O tempo passou e por fim OBSERVO UMA ENTRE MUITAS LIÇÕES QUE AS DUAS NARRATIVAS EM COMUM PARECEM ENSINAR. No primeiro caso, Cristo estava no navio. Oh, bendito seja Deus, Cristo está em Seu
Igreja, embora ela se lance nas profundezas! No segundo caso, Cristo estava na praia. Bendito seja Deus, Cristo está no céu. Ele não está aqui, mas ressuscitou. Ele subiu ao Alto por nós. Mas quer Ele esteja na Igreja, quer esteja na praia do Céu, todo o nosso trabalho noturno terá, por Sua Presença, uma rica recompensa.
Essa é a lição. Mãe, você vai aprender?
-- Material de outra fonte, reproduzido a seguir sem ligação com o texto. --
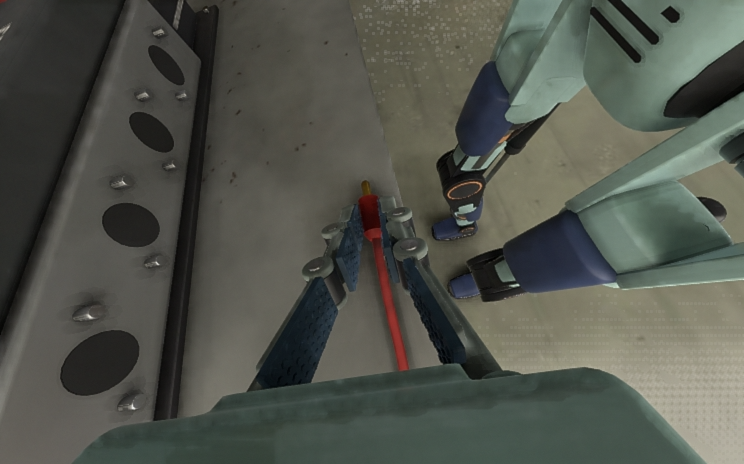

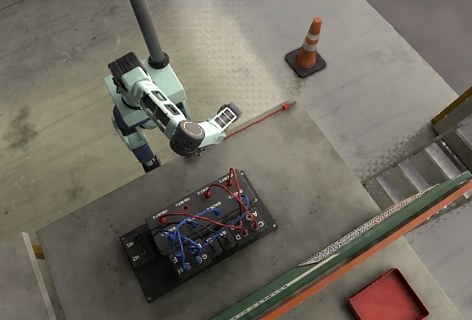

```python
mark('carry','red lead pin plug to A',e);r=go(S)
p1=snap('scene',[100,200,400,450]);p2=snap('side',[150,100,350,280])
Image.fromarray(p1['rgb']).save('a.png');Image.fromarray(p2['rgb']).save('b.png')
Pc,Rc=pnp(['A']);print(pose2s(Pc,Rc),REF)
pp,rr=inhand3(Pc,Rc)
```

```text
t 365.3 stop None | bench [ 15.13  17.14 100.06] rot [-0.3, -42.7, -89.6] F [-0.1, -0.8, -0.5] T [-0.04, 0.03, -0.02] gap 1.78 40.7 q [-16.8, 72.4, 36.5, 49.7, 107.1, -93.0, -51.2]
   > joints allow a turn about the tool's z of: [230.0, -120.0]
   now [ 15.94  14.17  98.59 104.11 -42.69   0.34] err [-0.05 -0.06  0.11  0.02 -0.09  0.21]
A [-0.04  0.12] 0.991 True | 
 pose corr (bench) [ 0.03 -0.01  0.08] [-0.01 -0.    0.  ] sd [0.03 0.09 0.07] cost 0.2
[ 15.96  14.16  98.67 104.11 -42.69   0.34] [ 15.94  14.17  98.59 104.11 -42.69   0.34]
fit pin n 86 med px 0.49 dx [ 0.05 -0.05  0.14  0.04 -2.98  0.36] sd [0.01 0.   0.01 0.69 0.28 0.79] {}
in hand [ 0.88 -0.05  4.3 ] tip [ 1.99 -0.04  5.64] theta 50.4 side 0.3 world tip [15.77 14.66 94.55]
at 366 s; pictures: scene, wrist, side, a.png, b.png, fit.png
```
Você tem trabalhado muito por seus filhos. Já é noite para você ainda. Eles não dão nenhuma evidência da Graça Divina. Em vez disso, eles dão muitos sinais de pecado e entristecem o seu espírito. A labuta da sua noite terá um fim. Você finalmente lançará a rede no lado direito do navio. Professor de escola dominical, você tem trabalhado diligentemente por muito tempo e com poucos frutos. Não desanime, o Mestre não permitirá que você trabalhe em vão. No devido tempo você colherá se não desmaiar. E assim como esses discípulos tiveram uma grande colheita no mar, vocês também terão uma colheita de almas.
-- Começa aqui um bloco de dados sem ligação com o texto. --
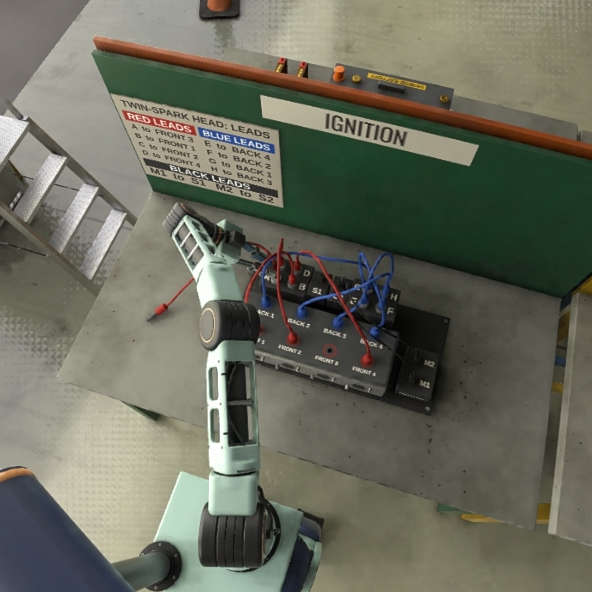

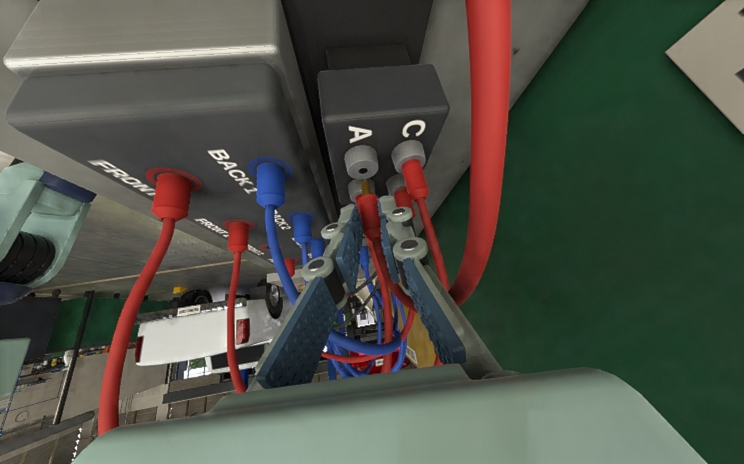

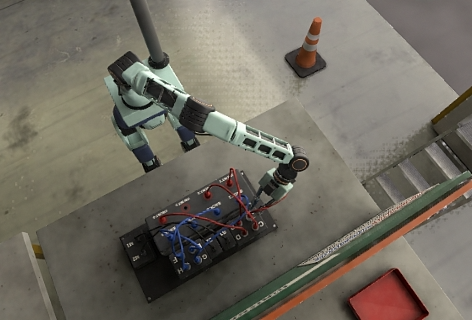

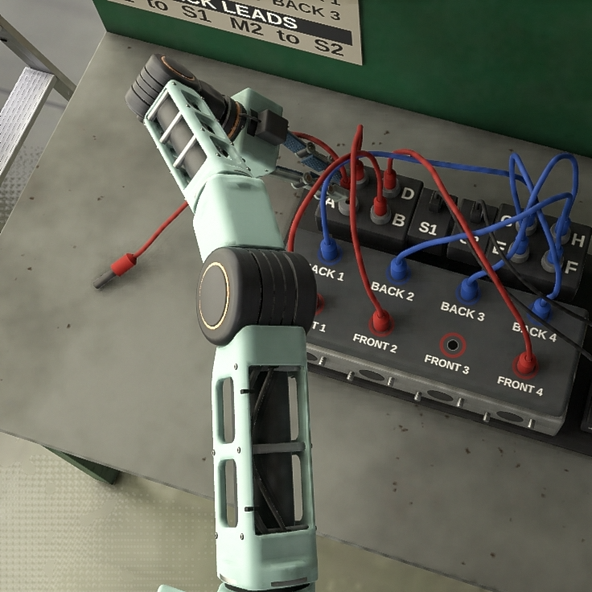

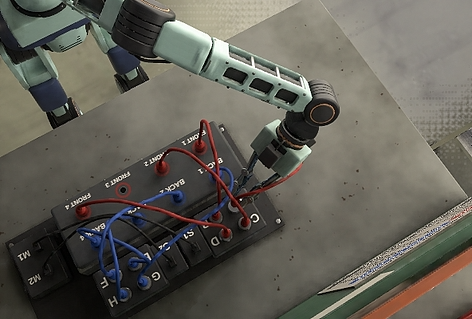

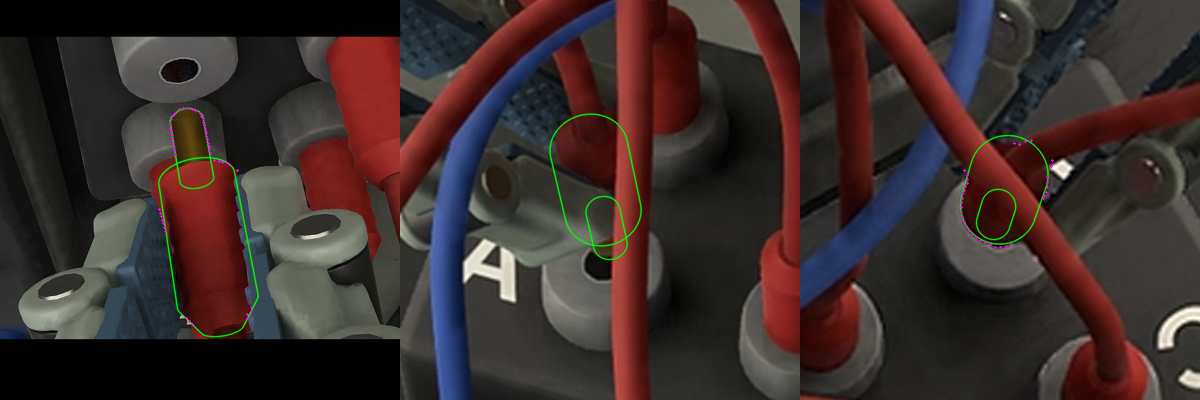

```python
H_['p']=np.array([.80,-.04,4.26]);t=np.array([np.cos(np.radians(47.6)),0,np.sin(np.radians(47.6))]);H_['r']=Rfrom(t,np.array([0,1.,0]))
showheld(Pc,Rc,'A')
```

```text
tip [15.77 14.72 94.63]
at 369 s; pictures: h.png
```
Ministro, você tem arado algumas rochas estéreis e até agora nenhum feixe alegre alegrou seu coração. Você deve, sem dúvida, "Voltar, regozijando-se, trazendo seus molhos com você". E você, ó Igreja de Deus, sofrendo pelas almas, reunindo-se diariamente em oração, implorando aos homens que venham a Cristo, e se eles ainda não estiverem salvos? A manhã chega, a noite já passou e o próprio Mestre logo aparecerá. E embora Ele possa não encontrar fé na terra, ainda assim o Seu advento trará à Sua Igreja o sucesso pelo qual ela esperou - tal sucesso que, assim como uma mulher não se lembra mais de suas dores de parto porque um homem nasceu no mundo - assim a Igreja não se lembrará mais de suas labutas, seus esforços e suas orações, porque o reino de Cristo chegou e Sua vontade é feita na terra assim como é no céu.
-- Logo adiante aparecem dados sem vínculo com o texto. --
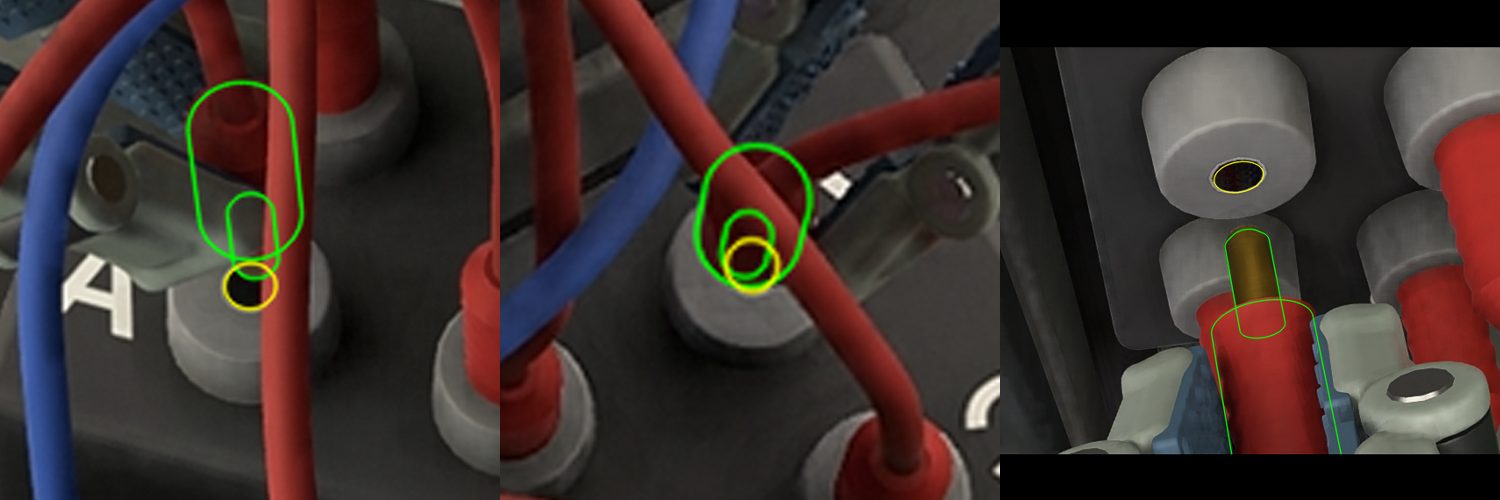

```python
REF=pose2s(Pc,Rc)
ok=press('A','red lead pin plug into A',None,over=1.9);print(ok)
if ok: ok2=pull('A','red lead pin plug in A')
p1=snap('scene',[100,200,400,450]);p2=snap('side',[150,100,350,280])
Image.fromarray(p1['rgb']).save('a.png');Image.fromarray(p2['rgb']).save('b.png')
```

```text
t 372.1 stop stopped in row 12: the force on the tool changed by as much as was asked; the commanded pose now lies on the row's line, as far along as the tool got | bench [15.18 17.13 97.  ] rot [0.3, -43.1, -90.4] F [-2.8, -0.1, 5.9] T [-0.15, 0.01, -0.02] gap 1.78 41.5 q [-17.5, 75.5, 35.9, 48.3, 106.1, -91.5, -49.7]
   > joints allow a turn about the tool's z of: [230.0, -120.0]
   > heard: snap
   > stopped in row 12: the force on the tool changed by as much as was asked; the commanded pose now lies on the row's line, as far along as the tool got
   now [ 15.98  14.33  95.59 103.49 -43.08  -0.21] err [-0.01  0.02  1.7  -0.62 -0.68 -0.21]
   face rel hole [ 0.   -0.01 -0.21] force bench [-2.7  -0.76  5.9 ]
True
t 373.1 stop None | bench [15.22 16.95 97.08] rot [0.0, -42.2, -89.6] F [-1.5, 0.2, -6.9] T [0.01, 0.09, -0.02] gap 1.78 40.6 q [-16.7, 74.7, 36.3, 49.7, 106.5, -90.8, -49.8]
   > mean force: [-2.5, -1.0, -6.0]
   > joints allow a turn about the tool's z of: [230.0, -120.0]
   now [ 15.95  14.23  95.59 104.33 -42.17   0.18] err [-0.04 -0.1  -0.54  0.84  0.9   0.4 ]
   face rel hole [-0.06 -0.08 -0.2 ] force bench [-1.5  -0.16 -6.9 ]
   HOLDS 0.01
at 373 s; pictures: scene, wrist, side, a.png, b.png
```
Trabalhe, queridos amigos! Se houver algum de vocês que não esteja trabalhando, comece agora. Se houver algum de vocês que ainda não foi salvo, o Senhor conceda que quando a Palavra for pregada, você possa ser pego nela como numa rede. Nós jogamos fora uma vez esta manhã. Esperamos lançá-lo novamente esta noite. “Creia no Senhor Jesus Cristo e você será salvo”, pois “aquele que crer e for batizado será salvo e aquele que não crer será condenado”.
Fuja para Cristo! Fuja da ira que está por vir! Que o Espírito aplique essa Palavra a você e o conduza ao lugar onde no alto do Calvário, com mãos e pés sangrando, o Salvador morre! Um olhar para Ele e você está salvo. Olhe, pecador, e viva! Deus te salve, pelo amor de Cristo! Amém.